Nossa caçula, Ágatha, que por insistência dos leitores foi alçada a protagonista desta coluna, descobriu no perfil infantil da Netflix a série do Naruto, e decidiu dar uma espiada. Começou a assistir ao anime de forma despretensiosa, mas, ao cabo do terceiro episódio, já estava encantada com a aventuras do ninja loiro. Desde então, não fala em outra coisa lá em casa.

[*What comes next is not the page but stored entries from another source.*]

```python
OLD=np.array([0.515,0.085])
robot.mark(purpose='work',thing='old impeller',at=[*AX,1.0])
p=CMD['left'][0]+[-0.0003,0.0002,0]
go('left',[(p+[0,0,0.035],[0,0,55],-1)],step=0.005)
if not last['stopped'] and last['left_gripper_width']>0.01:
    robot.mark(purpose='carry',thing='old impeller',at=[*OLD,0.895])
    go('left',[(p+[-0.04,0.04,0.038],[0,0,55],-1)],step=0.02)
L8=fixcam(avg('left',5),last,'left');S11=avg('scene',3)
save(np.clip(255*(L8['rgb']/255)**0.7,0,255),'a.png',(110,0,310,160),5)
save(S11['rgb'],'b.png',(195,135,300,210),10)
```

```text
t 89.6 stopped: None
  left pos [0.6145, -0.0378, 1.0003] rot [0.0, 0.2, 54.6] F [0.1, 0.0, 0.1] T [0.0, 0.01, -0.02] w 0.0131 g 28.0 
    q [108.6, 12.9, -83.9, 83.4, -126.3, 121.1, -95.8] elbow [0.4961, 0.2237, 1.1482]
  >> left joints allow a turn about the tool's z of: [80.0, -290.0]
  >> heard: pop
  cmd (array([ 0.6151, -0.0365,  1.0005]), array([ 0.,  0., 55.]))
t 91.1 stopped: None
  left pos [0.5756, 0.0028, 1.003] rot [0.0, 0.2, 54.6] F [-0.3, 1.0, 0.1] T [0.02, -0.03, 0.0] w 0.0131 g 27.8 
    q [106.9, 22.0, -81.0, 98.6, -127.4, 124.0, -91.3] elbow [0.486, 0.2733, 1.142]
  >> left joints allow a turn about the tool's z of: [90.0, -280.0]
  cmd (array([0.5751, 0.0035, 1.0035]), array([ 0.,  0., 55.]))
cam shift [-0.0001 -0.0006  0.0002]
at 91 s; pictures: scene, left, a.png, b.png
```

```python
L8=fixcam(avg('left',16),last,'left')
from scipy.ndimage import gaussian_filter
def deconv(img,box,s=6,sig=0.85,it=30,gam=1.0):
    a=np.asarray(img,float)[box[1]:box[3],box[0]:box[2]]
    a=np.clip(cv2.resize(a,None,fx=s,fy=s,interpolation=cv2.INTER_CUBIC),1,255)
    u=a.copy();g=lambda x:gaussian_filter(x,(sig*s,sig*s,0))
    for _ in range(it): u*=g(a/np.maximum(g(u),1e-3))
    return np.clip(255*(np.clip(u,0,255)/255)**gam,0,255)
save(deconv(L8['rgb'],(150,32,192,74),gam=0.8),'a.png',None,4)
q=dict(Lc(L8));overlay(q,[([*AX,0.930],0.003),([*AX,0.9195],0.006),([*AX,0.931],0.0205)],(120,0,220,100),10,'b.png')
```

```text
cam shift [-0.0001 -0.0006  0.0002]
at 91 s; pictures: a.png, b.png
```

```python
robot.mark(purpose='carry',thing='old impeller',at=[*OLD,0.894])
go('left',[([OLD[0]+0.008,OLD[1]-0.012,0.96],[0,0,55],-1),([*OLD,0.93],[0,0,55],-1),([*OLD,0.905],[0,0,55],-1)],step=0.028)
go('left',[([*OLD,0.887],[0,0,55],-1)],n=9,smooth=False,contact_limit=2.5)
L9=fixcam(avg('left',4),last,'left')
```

Por um lado, fiquei um pouco preocupado. A classificação da série é 10 anos e, portanto, faltaria um ano e meio para que Ágatha, formalmente, pudesse assisti-la. Contudo, percebemos que a traquinas, ainda que fale do Naruto o tempo todo, não tem buscado aplicar, na prática, contra nós ou contra os irmãos, as artes marciais com as quais o jovem ninja desafia incontáveis adversários.
Além disso, no anime todos os golpes – os jutsus – exigem poderes sobrenaturais, que envolvem uma complexa manipulação do chakra para arremessar nos oponentes esferas de energia, bolas de lava, torrentes de água, gases corrosivos, ciclones de areia e chamas escaldantes; ou mesmo para invocar certas criaturas – sapos gigantes, serpentes ou falcões – que também entram na luta. Ou seja, seriam necessários muitos e muitos anos de rigoroso treinamento para a caçula atingir tal nível de habilidade ninja. Por enquanto, estamos seguros.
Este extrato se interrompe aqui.